Cellphone use in pregnancy linked to ADHD
Yet more evidence that cellphones are near-lethal devices; yet more evidence that pregnant women should lock themselves away in an isolation tank for nine months.
Yale School of Medicine researchers say they've established that using a cellphone during pregnancy affects the brain development of offspring, potentially leading to hyperactivity.
"This is the first experimental evidence that fetal exposure to radiofrequency radiation from cellular telephones does in fact affect adult behavior," says professor Hugh S Taylor.
But before you start panicking too much, the study was carried out on mice, not people. And, for the trial, a muted and silenced phone was placed above the cage - and left active for the entire duration of the pregnancy.
When the baby mice became adults, the team measured their brain electrical activity, and conducted a battery of psychological and behavioral tests.
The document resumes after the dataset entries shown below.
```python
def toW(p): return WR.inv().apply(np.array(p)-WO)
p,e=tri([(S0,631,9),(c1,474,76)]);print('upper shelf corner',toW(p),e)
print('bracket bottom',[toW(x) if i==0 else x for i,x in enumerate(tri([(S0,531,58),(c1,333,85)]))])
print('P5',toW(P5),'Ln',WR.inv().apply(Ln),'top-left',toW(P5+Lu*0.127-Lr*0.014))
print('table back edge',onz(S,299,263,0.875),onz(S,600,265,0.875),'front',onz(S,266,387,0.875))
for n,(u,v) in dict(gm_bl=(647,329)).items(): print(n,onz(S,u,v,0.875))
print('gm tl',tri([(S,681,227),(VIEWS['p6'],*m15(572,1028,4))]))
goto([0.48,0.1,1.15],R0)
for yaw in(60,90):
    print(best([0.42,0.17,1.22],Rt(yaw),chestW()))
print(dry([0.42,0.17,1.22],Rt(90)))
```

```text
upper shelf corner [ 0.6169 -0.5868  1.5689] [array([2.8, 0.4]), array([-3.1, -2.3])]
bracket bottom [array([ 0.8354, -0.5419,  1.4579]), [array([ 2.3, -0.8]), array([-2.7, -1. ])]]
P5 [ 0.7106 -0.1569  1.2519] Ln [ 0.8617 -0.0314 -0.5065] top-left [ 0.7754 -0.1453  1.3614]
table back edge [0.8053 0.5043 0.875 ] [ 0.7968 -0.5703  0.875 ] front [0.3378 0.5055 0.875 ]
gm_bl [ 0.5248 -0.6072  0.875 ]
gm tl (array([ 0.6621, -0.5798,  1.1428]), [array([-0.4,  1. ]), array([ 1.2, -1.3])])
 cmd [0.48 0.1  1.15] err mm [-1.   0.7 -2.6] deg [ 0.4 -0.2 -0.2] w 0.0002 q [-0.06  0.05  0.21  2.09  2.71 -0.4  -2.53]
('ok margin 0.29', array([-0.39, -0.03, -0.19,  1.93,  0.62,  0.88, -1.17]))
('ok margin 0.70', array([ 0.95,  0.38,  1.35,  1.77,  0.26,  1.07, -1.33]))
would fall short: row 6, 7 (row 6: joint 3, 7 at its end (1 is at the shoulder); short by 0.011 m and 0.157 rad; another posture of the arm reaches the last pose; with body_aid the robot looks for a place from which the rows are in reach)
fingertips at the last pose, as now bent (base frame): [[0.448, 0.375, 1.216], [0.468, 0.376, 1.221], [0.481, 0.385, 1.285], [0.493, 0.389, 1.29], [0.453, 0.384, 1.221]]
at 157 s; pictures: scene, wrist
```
They found that the mice that were exposed to radiation tended to be more hyperactive and had reduced memory capacity.
Taylor believes the reason is that the cellphone radiation affected the development of neurons in the prefrontal cortex region of the brain.
Attention deficit hyperactivity disorder (ADHD) has been traced primarily to the same region.
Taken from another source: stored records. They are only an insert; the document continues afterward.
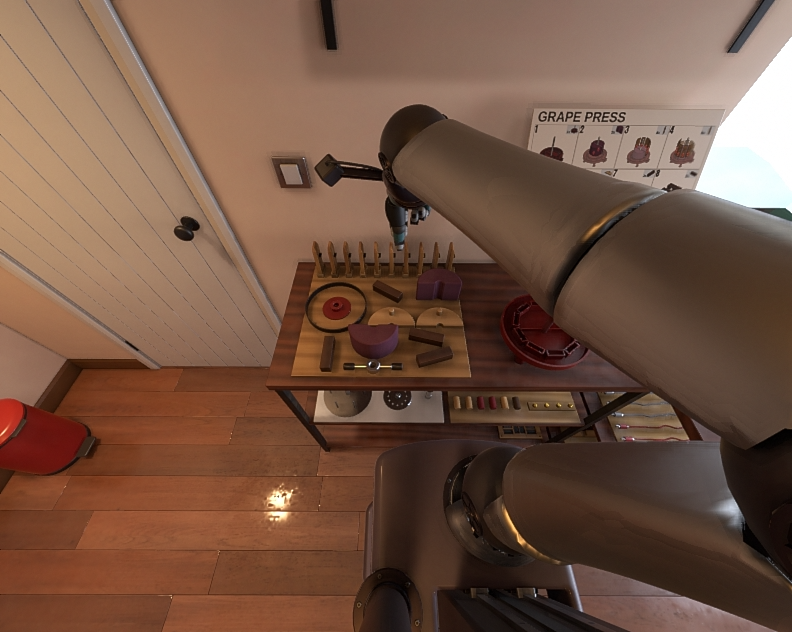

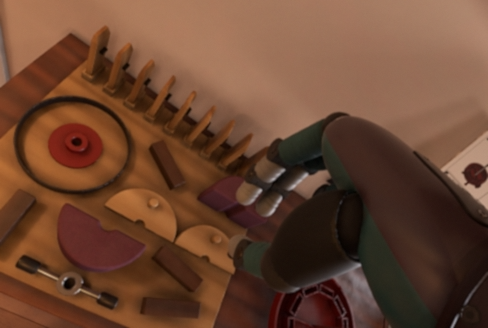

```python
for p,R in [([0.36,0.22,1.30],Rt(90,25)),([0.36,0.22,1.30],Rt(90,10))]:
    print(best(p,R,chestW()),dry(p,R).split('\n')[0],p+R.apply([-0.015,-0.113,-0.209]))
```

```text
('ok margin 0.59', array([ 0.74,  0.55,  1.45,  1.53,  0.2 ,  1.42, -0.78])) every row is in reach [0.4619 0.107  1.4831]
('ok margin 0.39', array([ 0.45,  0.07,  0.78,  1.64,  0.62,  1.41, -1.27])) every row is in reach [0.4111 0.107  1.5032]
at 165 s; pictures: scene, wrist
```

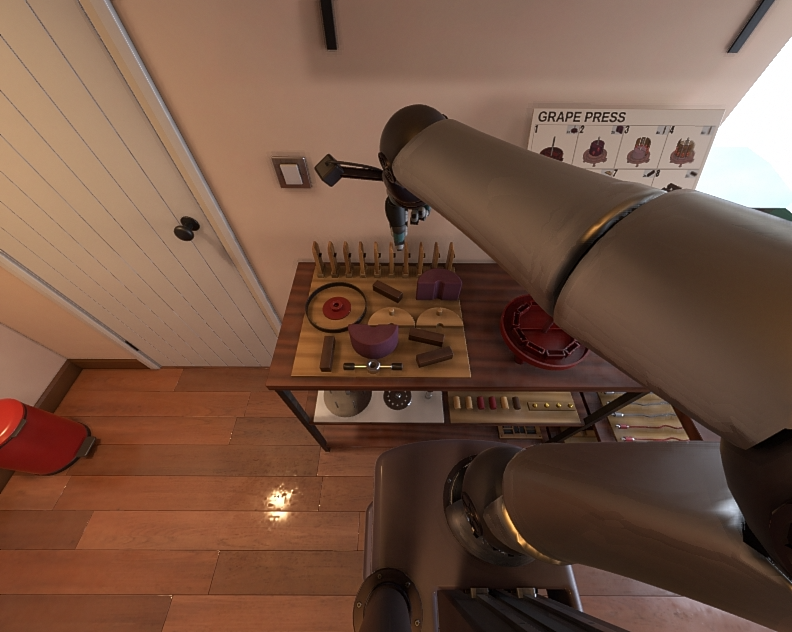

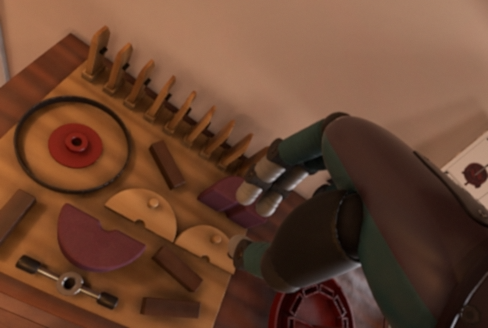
So, despite the fact that rodent pregnancies last only 19 days and offspring are born with a less-developed brain than human babies, Taylor thinks that women should steer clear of phone use in pregnancy.
"We have shown that behavioral problems in mice that resemble ADHD are caused by cell phone exposure in the womb," says Taylor. "The rise in behavioral disorders in human children may be in part due to fetal cellular telephone irradiation exposure."
While he does acknowledge that further research is needed in humans, he says he still thinks that limiting exposure of the fetus 'seems warranted'.